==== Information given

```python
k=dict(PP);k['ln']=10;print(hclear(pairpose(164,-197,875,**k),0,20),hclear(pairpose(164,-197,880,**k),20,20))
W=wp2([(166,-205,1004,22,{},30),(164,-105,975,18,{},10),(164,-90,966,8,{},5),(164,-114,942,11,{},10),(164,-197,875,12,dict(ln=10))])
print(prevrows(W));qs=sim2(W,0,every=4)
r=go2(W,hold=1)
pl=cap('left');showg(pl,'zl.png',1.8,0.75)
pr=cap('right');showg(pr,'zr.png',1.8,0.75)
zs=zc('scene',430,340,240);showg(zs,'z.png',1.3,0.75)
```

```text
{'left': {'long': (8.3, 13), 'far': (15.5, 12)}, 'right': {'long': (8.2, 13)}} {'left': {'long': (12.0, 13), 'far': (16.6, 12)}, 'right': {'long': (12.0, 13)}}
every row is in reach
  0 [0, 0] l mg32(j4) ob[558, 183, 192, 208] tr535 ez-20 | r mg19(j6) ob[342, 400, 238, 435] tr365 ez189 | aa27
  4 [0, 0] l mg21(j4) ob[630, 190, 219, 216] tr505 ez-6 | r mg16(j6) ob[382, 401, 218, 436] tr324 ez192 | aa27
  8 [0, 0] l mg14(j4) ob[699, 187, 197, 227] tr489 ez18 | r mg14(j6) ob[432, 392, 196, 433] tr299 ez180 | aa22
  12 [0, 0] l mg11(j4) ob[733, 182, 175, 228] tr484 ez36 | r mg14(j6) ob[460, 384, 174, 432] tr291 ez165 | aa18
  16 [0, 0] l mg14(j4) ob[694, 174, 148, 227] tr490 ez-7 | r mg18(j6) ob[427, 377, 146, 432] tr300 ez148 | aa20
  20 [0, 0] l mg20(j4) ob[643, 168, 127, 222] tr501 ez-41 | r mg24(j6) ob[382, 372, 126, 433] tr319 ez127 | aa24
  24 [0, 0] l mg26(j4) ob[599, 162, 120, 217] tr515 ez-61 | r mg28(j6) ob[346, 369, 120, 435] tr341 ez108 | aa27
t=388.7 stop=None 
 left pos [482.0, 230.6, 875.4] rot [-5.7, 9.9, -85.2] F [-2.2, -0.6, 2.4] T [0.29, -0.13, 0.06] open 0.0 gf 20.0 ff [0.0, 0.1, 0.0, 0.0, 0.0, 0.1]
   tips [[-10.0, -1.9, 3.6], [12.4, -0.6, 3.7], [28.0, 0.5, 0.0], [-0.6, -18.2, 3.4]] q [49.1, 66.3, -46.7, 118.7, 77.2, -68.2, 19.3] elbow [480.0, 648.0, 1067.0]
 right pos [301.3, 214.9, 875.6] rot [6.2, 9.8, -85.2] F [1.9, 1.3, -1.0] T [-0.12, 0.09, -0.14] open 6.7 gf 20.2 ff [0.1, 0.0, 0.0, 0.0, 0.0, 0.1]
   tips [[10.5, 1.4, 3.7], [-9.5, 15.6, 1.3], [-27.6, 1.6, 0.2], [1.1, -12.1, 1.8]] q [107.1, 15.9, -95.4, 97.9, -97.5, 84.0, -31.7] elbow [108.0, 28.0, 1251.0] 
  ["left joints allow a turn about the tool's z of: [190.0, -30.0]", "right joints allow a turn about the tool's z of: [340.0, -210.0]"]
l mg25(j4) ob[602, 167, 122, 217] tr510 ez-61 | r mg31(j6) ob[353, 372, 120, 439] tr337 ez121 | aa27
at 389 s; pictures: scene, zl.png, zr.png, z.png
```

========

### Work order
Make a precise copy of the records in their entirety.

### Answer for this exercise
```python
k=dict(PP);k['ln']=10;print(hclear(pairpose(164,-197,875,**k),0,20),hclear(pairpose(164,-197,880,**k),20,20))
W=wp2([(166,-205,1004,22,{},30),(164,-105,975,18,{},10),(164,-90,966,8,{},5),(164,-114,942,11,{},10),(164,-197,875,12,dict(ln=10))])
print(prevrows(W));qs=sim2(W,0,every=4)
r=go2(W,hold=1)
pl=cap('left');showg(pl,'zl.png',1.8,0.75)
pr=cap('right');showg(pr,'zr.png',1.8,0.75)
zs=zc('scene',430,340,240);showg(zs,'z.png',1.3,0.75)
```

```text
{'left': {'long': (8.3, 13), 'far': (15.5, 12)}, 'right': {'long': (8.2, 13)}} {'left': {'long': (12.0, 13), 'far': (16.6, 12)}, 'right': {'long': (12.0, 13)}}
every row is in reach
  0 [0, 0] l mg32(j4) ob[558, 183, 192, 208] tr535 ez-20 | r mg19(j6) ob[342, 400, 238, 435] tr365 ez189 | aa27
  4 [0, 0] l mg21(j4) ob[630, 190, 219, 216] tr505 ez-6 | r mg16(j6) ob[382, 401, 218, 436] tr324 ez192 | aa27
  8 [0, 0] l mg14(j4) ob[699, 187, 197, 227] tr489 ez18 | r mg14(j6) ob[432, 392, 196, 433] tr299 ez180 | aa22
  12 [0, 0] l mg11(j4) ob[733, 182, 175, 228] tr484 ez36 | r mg14(j6) ob[460, 384, 174, 432] tr291 ez165 | aa18
  16 [0, 0] l mg14(j4) ob[694, 174, 148, 227] tr490 ez-7 | r mg18(j6) ob[427, 377, 146, 432] tr300 ez148 | aa20
  20 [0, 0] l mg20(j4) ob[643, 168, 127, 222] tr501 ez-41 | r mg24(j6) ob[382, 372, 126, 433] tr319 ez127 | aa24
  24 [0, 0] l mg26(j4) ob[599, 162, 120, 217] tr515 ez-61 | r mg28(j6) ob[346, 369, 120, 435] tr341 ez108 | aa27
t=388.7 stop=None 
 left pos [482.0, 230.6, 875.4] rot [-5.7, 9.9, -85.2] F [-2.2, -0.6, 2.4] T [0.29, -0.13, 0.06] open 0.0 gf 20.0 ff [0.0, 0.1, 0.0, 0.0, 0.0, 0.1]
   tips [[-10.0, -1.9, 3.6], [12.4, -0.6, 3.7], [28.0, 0.5, 0.0], [-0.6, -18.2, 3.4]] q [49.1, 66.3, -46.7, 118.7, 77.2, -68.2, 19.3] elbow [480.0, 648.0, 1067.0]
 right pos [301.3, 214.9, 875.6] rot [6.2, 9.8, -85.2] F [1.9, 1.3, -1.0] T [-0.12, 0.09, -0.14] open 6.7 gf 20.2 ff [0.1, 0.0, 0.0, 0.0, 0.0, 0.1]
   tips [[10.5, 1.4, 3.7], [-9.5, 15.6, 1.3], [-27.6, 1.6, 0.2], [1.1, -12.1, 1.8]] q [107.1, 15.9, -95.4, 97.9, -97.5, 84.0, -31.7] elbow [108.0, 28.0, 1251.0] 
  ["left joints allow a turn about the tool's z of: [190.0, -30.0]", "right joints allow a turn about the tool's z of: [340.0, -210.0]"]
l mg25(j4) ob[602, 167, 122, 217] tr510 ez-61 | r mg31(j6) ob[353, 372, 120, 439] tr337 ez121 | aa27
at 389 s; pictures: scene, zl.png, zr.png, z.png
```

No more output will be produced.